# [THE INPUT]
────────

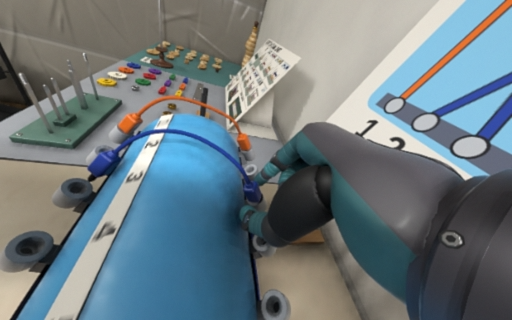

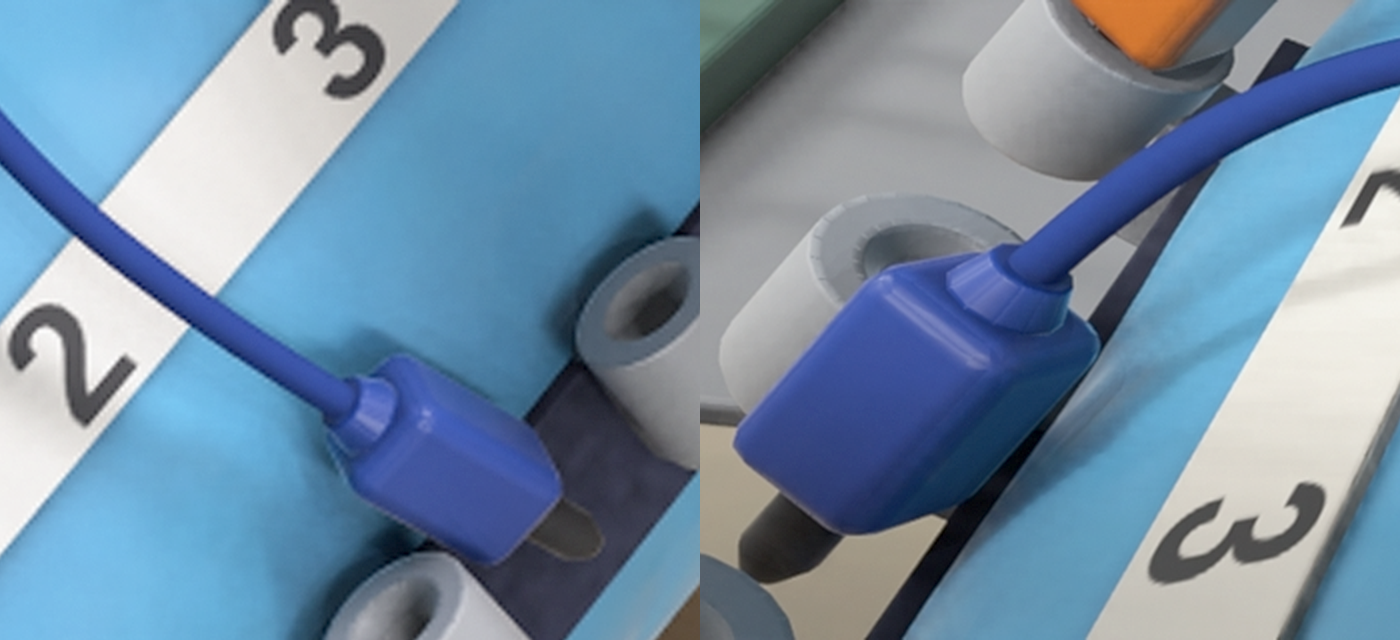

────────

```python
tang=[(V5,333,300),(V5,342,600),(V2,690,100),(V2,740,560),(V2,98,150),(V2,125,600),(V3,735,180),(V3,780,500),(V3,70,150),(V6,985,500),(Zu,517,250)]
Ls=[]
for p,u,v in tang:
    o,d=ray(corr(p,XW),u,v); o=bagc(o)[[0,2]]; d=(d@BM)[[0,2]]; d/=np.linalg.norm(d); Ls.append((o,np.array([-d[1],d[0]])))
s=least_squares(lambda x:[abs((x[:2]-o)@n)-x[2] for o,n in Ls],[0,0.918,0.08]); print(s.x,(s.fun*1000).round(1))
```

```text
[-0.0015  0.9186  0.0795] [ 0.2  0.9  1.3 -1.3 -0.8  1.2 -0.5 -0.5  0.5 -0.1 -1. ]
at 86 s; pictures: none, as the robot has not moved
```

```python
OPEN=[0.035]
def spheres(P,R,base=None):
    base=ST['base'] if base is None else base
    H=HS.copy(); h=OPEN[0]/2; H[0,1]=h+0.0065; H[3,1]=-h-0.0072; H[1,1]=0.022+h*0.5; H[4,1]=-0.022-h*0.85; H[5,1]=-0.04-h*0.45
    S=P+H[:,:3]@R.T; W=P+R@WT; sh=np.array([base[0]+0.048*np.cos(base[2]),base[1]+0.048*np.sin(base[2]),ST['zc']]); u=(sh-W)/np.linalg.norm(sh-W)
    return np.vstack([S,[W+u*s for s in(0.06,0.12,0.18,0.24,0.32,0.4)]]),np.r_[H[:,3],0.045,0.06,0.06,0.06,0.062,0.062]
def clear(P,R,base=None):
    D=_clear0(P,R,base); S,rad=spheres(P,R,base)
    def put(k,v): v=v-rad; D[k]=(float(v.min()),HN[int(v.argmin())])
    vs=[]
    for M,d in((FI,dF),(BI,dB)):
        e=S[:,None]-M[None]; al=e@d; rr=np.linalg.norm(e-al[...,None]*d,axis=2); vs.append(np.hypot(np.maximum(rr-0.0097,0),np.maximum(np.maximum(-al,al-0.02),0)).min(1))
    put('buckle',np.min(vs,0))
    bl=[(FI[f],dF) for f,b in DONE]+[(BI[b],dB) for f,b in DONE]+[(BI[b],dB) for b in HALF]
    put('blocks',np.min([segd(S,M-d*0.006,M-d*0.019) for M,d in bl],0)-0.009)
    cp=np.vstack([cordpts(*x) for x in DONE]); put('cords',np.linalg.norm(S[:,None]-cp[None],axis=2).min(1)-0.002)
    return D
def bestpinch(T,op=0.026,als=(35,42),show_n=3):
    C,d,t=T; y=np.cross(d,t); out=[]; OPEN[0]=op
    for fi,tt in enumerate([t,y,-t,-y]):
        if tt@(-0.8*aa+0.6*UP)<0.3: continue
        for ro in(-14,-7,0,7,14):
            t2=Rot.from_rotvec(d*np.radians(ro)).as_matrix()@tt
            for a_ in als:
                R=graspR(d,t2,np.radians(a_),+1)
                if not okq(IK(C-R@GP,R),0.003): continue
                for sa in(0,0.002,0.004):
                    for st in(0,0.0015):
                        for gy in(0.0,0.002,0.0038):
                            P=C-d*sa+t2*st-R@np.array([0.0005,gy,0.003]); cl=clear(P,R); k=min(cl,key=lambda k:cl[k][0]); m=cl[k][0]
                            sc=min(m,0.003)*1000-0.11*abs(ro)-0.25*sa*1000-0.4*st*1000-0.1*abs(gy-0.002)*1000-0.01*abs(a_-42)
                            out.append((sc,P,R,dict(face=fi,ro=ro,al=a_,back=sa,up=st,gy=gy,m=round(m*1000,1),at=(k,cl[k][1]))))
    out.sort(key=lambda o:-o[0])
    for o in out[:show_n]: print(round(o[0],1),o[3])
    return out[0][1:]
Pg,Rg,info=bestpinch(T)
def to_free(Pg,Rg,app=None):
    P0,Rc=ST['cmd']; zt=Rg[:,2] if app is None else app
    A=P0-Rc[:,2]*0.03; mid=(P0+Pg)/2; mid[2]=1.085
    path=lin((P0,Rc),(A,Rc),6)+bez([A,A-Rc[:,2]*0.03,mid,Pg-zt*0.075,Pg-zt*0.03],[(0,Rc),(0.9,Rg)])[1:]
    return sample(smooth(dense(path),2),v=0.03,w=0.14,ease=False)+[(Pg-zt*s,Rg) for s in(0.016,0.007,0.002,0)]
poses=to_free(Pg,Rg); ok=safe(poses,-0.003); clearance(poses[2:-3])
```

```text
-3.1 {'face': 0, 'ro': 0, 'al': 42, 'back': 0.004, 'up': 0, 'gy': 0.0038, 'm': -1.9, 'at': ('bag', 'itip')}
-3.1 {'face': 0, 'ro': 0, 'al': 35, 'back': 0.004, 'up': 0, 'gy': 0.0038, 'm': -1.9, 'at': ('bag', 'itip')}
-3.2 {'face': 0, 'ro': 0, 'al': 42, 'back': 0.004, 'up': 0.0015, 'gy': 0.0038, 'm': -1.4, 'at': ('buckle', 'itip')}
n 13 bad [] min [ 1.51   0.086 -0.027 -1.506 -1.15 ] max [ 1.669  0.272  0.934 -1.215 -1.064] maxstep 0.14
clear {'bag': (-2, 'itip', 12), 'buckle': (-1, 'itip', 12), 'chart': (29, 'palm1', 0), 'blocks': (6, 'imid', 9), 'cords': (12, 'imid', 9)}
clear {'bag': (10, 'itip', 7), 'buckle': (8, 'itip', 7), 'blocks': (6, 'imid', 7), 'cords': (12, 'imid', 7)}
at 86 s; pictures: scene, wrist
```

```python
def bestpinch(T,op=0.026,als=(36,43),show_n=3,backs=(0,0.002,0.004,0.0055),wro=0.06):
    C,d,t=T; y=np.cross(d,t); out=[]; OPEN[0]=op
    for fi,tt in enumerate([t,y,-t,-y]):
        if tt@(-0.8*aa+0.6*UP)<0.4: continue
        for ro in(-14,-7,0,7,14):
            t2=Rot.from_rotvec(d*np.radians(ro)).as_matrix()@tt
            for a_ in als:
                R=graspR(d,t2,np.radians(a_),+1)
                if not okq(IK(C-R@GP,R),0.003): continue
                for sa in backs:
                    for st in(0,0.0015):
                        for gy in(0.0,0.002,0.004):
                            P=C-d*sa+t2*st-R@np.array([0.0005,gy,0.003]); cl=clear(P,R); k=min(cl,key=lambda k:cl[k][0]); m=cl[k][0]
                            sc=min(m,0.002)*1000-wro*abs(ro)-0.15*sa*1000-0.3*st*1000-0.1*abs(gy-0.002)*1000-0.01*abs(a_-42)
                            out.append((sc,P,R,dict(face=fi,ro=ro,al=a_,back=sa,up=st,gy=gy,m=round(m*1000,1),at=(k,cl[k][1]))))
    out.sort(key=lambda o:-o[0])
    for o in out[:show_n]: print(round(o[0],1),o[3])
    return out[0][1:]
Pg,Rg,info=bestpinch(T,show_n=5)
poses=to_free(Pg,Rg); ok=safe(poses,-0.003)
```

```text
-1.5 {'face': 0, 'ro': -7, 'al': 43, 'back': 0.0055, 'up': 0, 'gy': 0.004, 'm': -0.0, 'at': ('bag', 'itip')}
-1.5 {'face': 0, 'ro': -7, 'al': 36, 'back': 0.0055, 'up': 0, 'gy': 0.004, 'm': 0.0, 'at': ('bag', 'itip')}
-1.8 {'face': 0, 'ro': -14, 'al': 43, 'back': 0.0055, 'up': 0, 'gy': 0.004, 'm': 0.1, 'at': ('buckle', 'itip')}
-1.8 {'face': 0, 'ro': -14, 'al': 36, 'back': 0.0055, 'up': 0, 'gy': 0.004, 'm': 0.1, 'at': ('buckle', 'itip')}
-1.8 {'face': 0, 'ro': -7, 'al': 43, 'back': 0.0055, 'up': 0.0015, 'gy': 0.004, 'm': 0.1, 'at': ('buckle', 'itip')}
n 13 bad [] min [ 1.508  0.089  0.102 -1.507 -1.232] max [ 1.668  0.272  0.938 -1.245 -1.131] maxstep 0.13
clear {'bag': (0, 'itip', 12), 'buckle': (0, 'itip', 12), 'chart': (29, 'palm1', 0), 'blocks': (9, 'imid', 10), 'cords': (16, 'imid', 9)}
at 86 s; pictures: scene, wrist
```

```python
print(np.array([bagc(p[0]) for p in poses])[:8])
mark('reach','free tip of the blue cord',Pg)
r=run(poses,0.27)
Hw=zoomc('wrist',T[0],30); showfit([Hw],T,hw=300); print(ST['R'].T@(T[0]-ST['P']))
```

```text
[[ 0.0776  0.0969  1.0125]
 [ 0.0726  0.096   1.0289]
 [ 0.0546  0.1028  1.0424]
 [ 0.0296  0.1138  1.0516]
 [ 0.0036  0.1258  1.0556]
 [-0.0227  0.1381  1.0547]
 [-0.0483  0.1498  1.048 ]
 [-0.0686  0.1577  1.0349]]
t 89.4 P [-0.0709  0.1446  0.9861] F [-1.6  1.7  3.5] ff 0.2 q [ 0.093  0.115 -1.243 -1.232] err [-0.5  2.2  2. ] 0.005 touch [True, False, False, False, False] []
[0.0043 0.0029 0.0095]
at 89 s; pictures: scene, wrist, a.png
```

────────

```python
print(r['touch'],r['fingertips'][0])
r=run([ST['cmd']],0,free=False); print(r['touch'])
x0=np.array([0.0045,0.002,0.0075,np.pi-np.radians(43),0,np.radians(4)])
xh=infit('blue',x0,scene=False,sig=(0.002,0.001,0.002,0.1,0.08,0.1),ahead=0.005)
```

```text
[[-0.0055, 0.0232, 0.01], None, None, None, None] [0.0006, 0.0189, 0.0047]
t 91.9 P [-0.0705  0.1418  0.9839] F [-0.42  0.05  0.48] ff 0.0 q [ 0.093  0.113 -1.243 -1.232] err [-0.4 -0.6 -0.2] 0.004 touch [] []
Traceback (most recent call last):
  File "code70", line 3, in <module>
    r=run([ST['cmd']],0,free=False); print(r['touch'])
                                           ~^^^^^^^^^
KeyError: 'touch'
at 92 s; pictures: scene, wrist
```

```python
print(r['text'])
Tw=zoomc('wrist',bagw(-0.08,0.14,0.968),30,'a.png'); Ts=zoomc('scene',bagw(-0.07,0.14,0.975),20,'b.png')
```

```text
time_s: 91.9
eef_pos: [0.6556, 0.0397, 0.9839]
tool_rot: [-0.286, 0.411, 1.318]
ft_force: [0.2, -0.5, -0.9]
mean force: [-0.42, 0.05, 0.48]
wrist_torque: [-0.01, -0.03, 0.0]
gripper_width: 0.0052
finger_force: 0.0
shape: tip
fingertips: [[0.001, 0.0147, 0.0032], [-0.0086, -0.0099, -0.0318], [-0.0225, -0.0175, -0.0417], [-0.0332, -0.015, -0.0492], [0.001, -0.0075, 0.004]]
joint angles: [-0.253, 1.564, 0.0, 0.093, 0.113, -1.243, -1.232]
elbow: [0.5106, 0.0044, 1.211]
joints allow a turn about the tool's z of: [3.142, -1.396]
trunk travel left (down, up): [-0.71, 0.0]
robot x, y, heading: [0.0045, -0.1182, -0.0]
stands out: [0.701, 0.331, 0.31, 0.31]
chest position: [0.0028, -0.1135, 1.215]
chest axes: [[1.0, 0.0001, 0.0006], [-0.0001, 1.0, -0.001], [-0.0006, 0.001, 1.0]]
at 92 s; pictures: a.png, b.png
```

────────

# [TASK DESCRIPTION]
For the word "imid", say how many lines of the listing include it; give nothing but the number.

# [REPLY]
3